Complex models have the advantage of advancing understanding of the dynamics between mortality and specific meteorological parameters. The work discussed earlier by Ostro et al. incorporated data on hourly measurements of relative humidity and ambient temperature for different locations in nine counties with data from 1999 to 2005. However, the data and computationally intensive nature of the analysis did not lend itself to an investigation of the overall statewide impact, which this analysis provides.

The validity of this simple period comparison approach is supported by analyses of the 1995 Chicago heat wave, where comparisons of initial results obtained by the Centers for Disease Control and Prevention (1995) were later confirmed using advanced time-series methods (Whitman et al. 1997) and regression models based on 16 years of data (Kaiser et al. 2007).
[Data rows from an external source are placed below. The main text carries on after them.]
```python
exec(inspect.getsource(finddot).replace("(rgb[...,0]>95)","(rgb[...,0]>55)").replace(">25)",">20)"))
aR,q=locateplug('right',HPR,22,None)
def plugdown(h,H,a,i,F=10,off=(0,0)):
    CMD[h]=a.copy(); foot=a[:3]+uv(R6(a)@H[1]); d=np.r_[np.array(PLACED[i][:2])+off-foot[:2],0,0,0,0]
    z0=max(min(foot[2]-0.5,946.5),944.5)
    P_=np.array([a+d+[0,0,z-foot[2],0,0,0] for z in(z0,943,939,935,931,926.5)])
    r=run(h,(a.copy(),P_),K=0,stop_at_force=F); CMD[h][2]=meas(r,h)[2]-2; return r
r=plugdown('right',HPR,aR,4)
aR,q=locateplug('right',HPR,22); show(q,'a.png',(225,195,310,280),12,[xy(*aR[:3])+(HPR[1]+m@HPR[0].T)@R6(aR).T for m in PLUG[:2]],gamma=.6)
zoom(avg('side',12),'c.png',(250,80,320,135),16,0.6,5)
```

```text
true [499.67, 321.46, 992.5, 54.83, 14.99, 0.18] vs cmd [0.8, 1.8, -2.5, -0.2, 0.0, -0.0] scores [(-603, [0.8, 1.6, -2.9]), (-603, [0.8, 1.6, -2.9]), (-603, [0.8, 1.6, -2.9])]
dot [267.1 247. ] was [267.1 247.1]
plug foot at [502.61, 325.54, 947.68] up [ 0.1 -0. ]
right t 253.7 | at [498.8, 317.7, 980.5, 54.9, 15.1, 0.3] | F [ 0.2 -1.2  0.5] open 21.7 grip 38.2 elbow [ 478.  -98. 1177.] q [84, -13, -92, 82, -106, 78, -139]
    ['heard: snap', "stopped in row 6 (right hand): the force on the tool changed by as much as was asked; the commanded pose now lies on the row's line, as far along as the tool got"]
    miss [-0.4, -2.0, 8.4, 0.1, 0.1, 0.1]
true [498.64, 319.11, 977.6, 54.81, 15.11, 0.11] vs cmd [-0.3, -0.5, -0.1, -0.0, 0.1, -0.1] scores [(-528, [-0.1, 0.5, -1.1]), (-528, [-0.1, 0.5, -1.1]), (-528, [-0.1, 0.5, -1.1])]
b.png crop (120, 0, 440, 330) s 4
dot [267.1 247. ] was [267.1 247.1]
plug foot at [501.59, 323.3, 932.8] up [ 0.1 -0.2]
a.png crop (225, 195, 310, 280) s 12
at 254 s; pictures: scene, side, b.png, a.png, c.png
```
Further, the 6% overall increase in deaths during the California 2006 heat wave is similar to that experienced in New York City (8% increase) (New York City Department of Health and Mental Hygiene 2006) and England/Wales (4% increase) (Office for National Statistics 2006).

All-cause mortality increased significantly in California during the 2006 heat wave, and this impact was several times greater than the number of deaths originally identified by coroners as directly caused by heat stroke. Our analysis provides evidence of a broad mortality impact not restricted to classic high heat regions, and which does not appear to track completely with morbidity outcomes. The availability of a simple approach to quantify health effects of heat events that is not dependent on elaborate statistical analyses or multi-year data may encourage more jurisdictions to conduct surveillance. Given the emergent science that predicts changes in global climate will most likely lead to more extreme heat events, efforts to monitor the health effects of extreme heat and promote adaptation strategies assume greater public health urgency.